A bizarre parody video starring Bob Filner has gone viral, depicting the embattled San Diego mayor accused by 14 women of sexual harassment as a hip-thrusting cad pursuing three young women.
The two-minute video was produced by U-T TV, the cable television affiliate of the San Diego Union-Tribune, and is a play off Robin Thicke’s summer smash hit, “Blurred Lines.” It begins with several dancers gyrating as the words “FILNER,” “RESIGN” and “CREEPER” appear in large, pink letters.
“He thinks you want it, but you don’t want it,” the lyrics read. “It makes us vomit. She’s a good girl. The man’s a bully, he’s just a creeper and we would prefer if you resign.”

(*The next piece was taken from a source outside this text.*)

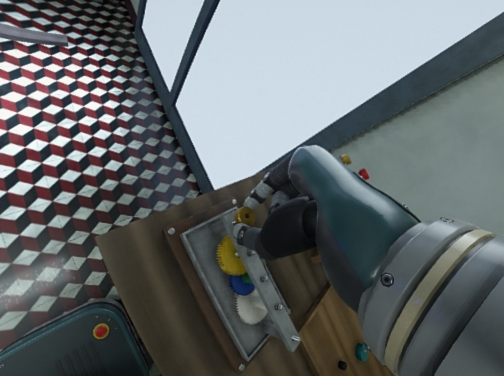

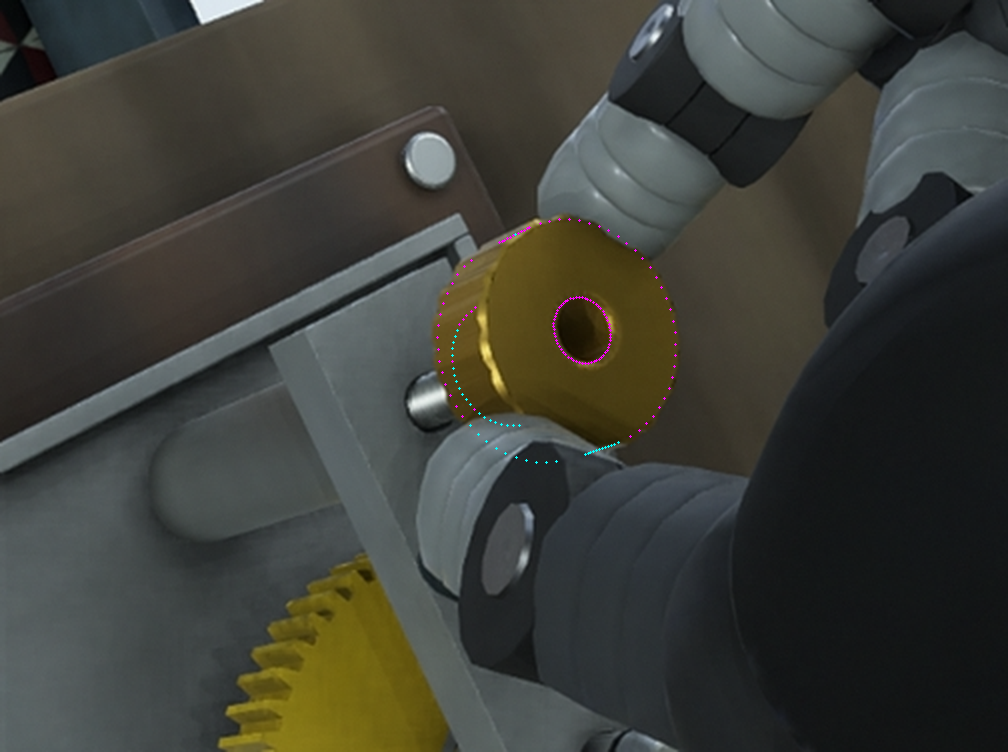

Filner, 70, has not been seen publicly since entering a two-week therapy session. He has apologized for what he characterized as inappropriate behavior and acknowledged disrespecting and intimidating women. But Filner, who is expected to return to work on Aug. 19, has claimed he his not guilty of sexual harassment.

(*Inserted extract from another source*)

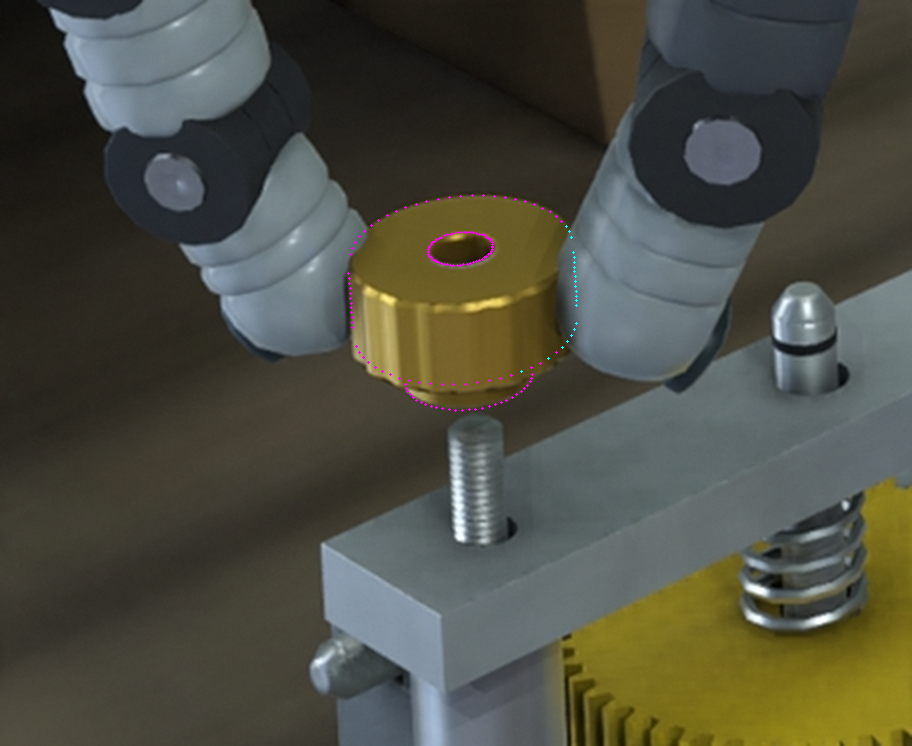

Filner’s head is superimposed onto another man’s body in the video, and the character makes overt sexual gestures toward a bevy of young women clad in skirts and high heels.
“You don't need that grabber,” the video continues. “That man is not our mayor, that’s what I’m sayin’.”
The managing editor of the Voice of San Diego, a local competitor of the Union Tribune, blasted the spoof as “vapid and embarrassing,” while other critics told the Los Angeles Times that it hurts the outlet’s credibility.
"The only thing a news organization has is its credibility in reporting the news," Dean Nelson, director of the journalism program at Point Loma Nazarene University, told the newspaper. "This doesn't help."
Nelson said he understood why the Union Tribune tried something new in an attempt to find new sources of revenue as newspapers continue to struggle economically. But the outlet should be careful about sending a mixed message, he said.
"When Stephen Colbert gets up and dances it's funny," Nelson told the newspaper. "When news people try to do it, then the next time they are reporting the straight news, I think the audience is thinking 'What am I supposed to take seriously here?' "
Viewers of the video, meanwhile, appeared to be generally split on the parody, with some characterizing it as “funny” while others said it also, ironically, objectified women.
“Whomever made this video failed completely,” one posting on YouTube read. “First, the original music video has nude women prancing around. Second, the song itself, much like the person you guys are parodying, objectifies women. Lyrics doesn't change the fact that this song has baggage that negatively affects your message. Entertaining, yes, but I wouldn't have chosen this song for the parody.”